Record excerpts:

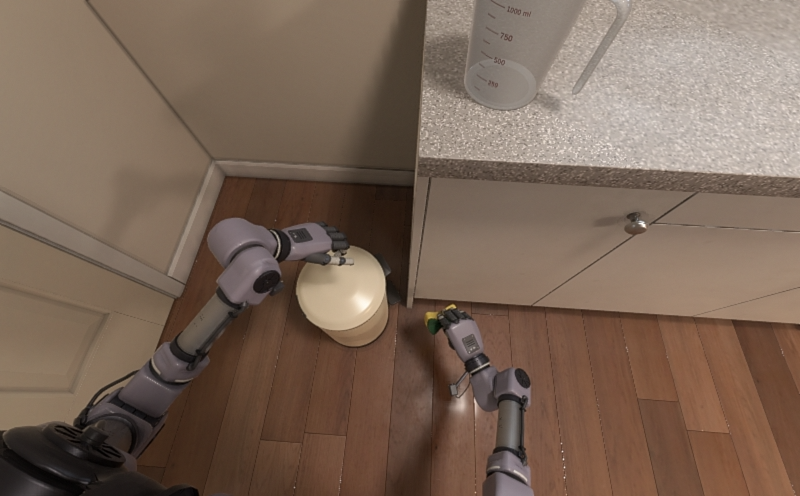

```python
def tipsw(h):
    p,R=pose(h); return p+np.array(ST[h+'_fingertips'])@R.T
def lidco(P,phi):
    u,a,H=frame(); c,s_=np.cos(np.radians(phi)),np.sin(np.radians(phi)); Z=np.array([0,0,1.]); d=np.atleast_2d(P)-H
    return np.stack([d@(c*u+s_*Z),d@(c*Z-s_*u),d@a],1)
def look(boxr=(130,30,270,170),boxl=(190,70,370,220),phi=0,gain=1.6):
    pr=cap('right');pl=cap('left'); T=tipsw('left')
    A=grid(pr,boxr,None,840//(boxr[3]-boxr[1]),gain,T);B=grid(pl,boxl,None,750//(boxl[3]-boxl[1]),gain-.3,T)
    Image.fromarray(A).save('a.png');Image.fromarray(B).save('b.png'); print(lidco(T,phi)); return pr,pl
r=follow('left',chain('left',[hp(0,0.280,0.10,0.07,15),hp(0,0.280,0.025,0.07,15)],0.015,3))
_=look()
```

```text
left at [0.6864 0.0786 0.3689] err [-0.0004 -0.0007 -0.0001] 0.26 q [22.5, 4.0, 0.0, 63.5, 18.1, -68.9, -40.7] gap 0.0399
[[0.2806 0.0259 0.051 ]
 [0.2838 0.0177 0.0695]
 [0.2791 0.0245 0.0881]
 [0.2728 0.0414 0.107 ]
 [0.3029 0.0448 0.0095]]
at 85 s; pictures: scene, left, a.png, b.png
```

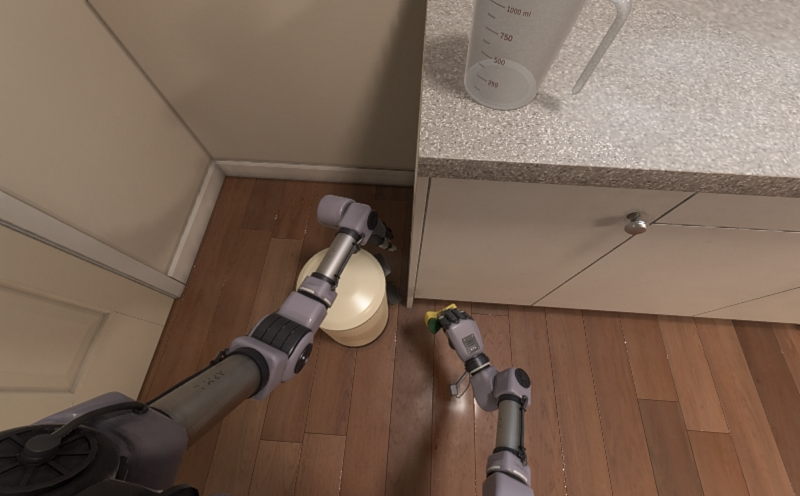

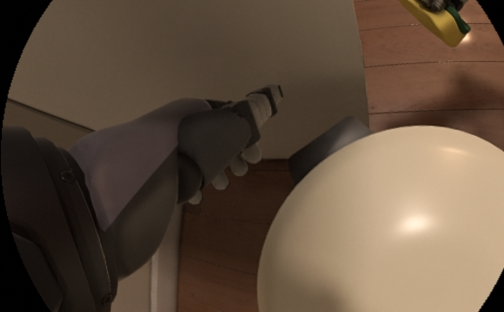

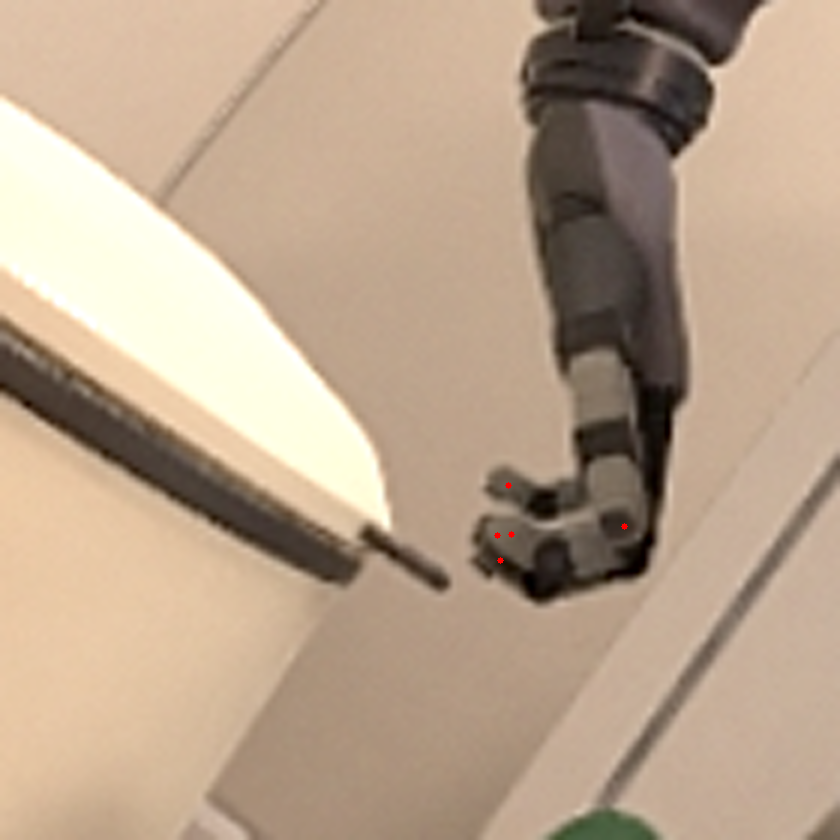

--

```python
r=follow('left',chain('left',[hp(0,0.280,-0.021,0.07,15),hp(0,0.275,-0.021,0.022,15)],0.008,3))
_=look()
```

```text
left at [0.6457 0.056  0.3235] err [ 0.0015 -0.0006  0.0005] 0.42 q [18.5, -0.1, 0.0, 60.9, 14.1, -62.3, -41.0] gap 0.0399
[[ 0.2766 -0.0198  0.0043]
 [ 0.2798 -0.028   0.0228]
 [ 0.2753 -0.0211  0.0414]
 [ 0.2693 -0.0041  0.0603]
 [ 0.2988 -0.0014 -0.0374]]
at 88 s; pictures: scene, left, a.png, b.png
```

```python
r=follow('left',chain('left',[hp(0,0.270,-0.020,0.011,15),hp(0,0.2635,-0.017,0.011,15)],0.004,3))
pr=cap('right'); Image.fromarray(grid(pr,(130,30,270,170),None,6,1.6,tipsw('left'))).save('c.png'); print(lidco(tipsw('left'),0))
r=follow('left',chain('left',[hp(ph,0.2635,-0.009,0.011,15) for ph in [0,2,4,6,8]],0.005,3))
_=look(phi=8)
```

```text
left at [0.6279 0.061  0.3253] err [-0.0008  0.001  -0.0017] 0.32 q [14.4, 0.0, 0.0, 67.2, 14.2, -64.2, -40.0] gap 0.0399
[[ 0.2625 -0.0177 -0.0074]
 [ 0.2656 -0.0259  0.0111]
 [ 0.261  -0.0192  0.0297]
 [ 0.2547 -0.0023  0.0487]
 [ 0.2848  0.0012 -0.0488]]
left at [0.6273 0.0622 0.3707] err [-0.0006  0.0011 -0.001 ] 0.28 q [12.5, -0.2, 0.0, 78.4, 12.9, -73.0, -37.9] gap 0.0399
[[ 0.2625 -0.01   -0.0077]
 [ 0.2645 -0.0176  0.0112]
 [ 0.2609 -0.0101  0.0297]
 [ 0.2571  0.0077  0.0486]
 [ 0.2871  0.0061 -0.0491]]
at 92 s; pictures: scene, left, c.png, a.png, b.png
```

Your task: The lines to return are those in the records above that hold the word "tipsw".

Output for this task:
def tipsw(h):
    pr=cap('right');pl=cap('left'); T=tipsw('left')
pr=cap('right'); Image.fromarray(grid(pr,(130,30,270,170),None,6,1.6,tipsw('left'))).save('c.png'); print(lidco(tipsw('left'),0))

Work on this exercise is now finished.